Bob Lannon, Natural Language Wrangler
What do you do?
I work for a company called Verilogue, which collects and transcribes the in-office dialogues between physicians and patients. There’s a lot of discussion today about the healthcare system, but the goal of Verilogue’s research is to provide a more realistic idea of what the relationship between physicians and their patients is REALLY like.
Tech/data-wise, the challenge is this: We have over 65,000 recordings and transcripts, and it’s my job to make all of that unstructured data meaningful for our analysts, without them having to read through hundreds of conversations to get at some topic that they want to investigate. Towards that the team and I have designed various advanced searching tools, data visualization and semantically-aware indexes all with the goal of serving up quality results to our users searches.
What do you wish you did?
Everything, just like any other crazy creative person.

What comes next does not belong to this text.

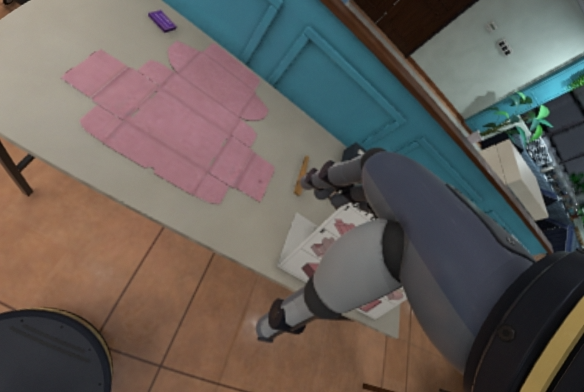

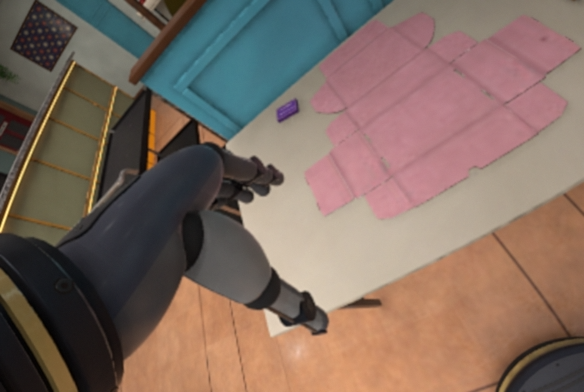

But actually, as a matter of fact, I’m going to get my chance to do one thing that I’m very interested in doing: contribute to anthropological and linguistics research. I’m in the planning stages of developing a research-oriented clone of Verilogue’s database, which will make it possible for this one collection of transcriptions and recordings to be annotated by research teams from fields as far flung as ethnography, healthcare outcomes research, formal syntax, discourse analysis, psychology, phonology, automatic speech recognition, and voice synthesis.
Have you ever been to a BarCamp before? If so, which one(s)?
Nope!
If you were to lead a session, what would it be about?
Text clustering algorithms in Python, statistical computing in R or maybe leveraging Lucene indexes with the semanticvectors package.
Give us one interesting fact about yourself!
I’m painted on the side of the Philadelphia International Airport, as part of the mural “How Philly Moves,” because, you know….I move.